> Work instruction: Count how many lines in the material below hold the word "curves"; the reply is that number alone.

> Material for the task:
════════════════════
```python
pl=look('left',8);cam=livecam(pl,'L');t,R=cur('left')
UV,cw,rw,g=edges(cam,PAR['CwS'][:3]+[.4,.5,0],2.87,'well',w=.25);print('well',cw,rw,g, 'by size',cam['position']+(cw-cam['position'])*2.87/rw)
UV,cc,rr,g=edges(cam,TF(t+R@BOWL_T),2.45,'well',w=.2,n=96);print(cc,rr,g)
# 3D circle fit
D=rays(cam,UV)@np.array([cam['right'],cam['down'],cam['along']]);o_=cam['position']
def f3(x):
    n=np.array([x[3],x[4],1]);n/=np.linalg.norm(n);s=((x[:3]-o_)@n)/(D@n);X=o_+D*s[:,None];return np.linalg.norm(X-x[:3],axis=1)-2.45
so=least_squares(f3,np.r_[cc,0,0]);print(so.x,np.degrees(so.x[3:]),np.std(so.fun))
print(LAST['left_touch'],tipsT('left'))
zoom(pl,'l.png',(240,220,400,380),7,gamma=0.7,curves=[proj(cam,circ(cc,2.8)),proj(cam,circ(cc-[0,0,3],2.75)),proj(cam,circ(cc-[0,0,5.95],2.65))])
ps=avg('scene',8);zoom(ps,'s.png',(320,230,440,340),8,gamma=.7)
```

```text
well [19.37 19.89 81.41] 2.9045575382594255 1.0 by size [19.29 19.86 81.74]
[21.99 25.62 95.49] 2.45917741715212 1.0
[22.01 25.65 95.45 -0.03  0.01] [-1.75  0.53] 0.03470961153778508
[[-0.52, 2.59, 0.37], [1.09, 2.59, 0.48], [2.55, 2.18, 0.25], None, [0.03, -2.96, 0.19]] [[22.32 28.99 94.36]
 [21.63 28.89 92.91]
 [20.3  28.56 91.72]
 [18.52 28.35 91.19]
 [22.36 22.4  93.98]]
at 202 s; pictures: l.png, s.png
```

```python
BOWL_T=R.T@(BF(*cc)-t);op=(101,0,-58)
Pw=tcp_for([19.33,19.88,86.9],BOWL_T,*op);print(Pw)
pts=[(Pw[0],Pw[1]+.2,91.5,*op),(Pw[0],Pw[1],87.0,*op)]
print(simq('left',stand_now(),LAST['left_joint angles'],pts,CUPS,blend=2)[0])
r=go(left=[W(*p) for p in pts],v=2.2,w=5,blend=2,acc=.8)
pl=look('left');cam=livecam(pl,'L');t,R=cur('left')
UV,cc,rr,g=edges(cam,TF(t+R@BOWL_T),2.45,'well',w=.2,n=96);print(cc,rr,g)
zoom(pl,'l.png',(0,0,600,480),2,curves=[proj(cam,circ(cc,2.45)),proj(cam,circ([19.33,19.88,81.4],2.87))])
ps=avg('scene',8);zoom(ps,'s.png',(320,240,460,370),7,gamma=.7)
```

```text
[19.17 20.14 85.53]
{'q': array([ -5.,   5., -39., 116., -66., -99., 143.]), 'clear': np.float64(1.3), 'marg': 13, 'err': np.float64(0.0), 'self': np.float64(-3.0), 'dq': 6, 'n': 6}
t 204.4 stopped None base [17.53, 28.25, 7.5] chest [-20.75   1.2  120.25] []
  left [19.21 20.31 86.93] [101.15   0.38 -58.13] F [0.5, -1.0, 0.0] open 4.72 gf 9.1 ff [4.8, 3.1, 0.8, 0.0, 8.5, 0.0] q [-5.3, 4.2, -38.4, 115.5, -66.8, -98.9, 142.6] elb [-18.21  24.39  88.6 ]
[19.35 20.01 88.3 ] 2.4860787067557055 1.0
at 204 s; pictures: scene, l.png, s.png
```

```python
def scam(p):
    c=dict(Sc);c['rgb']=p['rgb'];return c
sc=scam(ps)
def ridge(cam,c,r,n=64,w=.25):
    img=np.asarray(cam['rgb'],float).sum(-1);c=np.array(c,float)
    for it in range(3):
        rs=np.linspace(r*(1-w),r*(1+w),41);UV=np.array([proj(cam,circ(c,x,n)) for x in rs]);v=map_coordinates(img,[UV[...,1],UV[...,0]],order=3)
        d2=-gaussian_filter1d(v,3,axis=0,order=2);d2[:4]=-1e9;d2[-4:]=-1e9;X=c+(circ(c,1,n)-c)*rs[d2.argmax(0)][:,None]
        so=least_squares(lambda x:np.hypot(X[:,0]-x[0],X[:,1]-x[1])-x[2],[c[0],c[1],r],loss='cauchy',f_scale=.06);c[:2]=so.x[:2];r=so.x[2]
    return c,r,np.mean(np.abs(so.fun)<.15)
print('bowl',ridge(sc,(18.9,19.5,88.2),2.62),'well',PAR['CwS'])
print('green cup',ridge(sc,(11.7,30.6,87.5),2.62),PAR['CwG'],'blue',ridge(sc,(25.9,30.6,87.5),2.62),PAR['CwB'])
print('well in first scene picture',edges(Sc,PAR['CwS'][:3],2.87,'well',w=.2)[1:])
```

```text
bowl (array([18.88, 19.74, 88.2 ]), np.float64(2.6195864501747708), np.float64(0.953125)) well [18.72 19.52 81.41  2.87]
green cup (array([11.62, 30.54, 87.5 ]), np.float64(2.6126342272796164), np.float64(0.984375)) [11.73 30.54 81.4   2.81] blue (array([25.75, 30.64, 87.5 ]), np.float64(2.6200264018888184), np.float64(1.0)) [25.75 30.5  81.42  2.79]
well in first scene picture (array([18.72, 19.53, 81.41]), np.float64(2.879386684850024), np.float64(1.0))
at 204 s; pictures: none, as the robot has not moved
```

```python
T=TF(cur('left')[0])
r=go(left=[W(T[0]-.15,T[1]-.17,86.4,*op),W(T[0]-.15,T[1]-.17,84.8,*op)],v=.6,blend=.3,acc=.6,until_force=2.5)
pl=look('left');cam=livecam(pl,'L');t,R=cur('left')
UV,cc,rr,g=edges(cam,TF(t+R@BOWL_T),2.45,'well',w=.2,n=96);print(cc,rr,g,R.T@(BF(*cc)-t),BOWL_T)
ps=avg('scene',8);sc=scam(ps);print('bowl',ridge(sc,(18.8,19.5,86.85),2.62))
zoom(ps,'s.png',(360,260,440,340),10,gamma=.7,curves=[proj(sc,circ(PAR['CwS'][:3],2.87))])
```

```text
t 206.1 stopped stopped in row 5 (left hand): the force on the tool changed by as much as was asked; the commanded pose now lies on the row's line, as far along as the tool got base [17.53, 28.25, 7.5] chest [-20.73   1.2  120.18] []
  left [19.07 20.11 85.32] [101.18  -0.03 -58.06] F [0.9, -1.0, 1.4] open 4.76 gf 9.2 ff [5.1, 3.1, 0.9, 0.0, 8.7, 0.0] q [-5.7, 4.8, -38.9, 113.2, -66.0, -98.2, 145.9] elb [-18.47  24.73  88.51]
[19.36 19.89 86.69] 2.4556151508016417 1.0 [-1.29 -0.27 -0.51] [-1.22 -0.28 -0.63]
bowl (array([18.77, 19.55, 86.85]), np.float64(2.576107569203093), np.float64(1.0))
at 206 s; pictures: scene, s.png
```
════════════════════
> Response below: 3